Drug metabolism and doping control

Four medalists from the Olymic Games in Athens 2004 lost their medals eight years after the games. How could that happen? Doping control samples from the Olympics are frozen and saved for many years during which time the analytical methods are refined and the possibility of finding prohibited substances are increased. In the urine samples of two of these atheletes, metabolites of the anabolic steroid oxandrolone were identified in 2012. This was not possible during the games in 2004, since these metabolites were unknown at the time. In 2012, the problem had been solved within a Ph.D. project in our group at the Department of Medicinal Chemistry in collaboration with the National Veterinary Institute (SVA). An in vitro system consisting of a fungus of the genus Cunninghamella was used to synthesize two metabolites of oxandolone, in sufficient amount for full structural determination and use as reference compounds. Since these metabolites could be detected in urine for a much longer time after drug treatment than the parent compound, it could be concluded that the two athletes were doped with the anabolic steroid oxandrolone. Thus, they were disqualified and their medals were revoked eight years after the Olympic Games.
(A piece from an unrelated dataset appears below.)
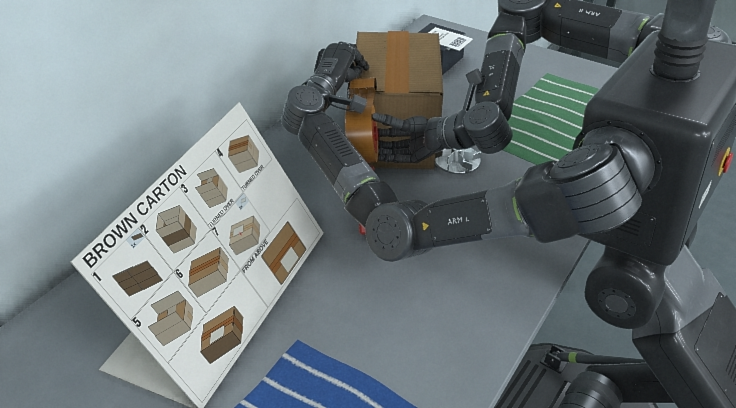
Drug substances are metabolized by enzymatic reactions in different organs in the body. The purpose of this process is generally to make the compounds more hydrophilic to facilitate excretion. However, there are several examples of cases where drug metabolites are more pharmacologically active than their parent compounds or even toxic. Thus, it is always important to investigate which metabolites that are formed from drugs and other compounds that we are exposed to.
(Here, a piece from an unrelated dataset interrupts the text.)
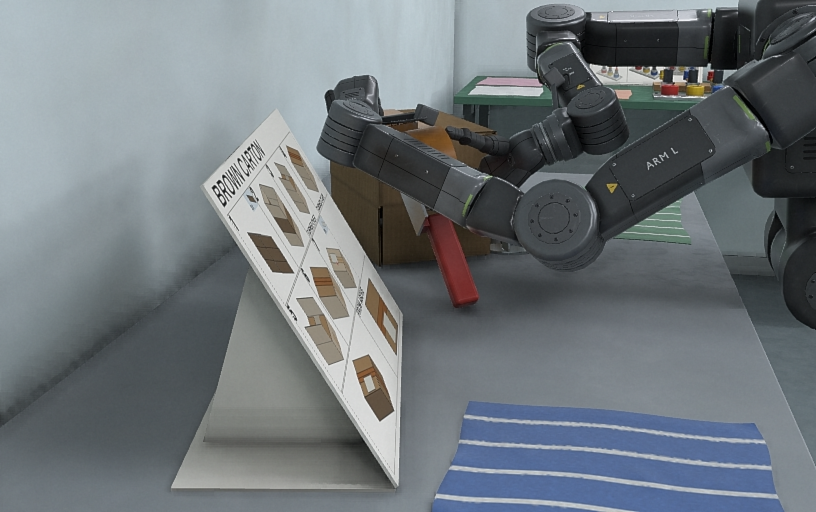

In the research of the group analytical pharmaceutical chemistry, there is a specil interest to study metabolites in conjunction with doping control. Many doping substances are metabolized to such a high degree that there are no traces of the parent compound in a urine sample taken just a few hours after drug administration. The possibility to detect metabolites can in many cases extend the detection time significantly. However, the prerequisite is that there is sufficient knowledge of the metabolite profile of the substance in question.
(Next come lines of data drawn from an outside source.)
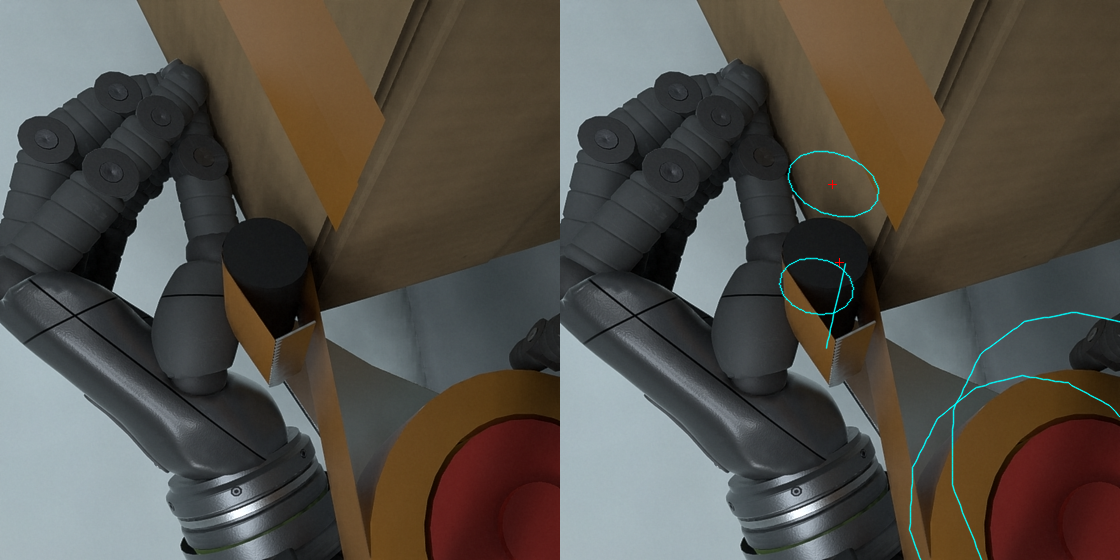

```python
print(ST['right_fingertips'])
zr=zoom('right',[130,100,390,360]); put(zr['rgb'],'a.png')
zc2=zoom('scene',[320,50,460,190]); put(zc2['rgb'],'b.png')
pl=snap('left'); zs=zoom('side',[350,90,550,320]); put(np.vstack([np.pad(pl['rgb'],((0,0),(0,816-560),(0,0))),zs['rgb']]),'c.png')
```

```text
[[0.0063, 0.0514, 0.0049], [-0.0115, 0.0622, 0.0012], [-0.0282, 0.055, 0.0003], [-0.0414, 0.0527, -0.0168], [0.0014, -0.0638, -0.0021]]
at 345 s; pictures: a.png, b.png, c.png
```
In our group, there is a special interest of investigating the metabolism of potential doping compounds which are not registered as pharmaceuticals, but which are easily available on the Internet. One example of one such substance class is the Selective Androgen Receptor Modulators (SARMs). Metabolic studies are carried out in in vitro and in vivo systems and the identification of the metabolites formed are initially investigated with UHPLC-Q-ToF MS. For a full confirmation of the structures, we have also used NMR and synthesized reference material.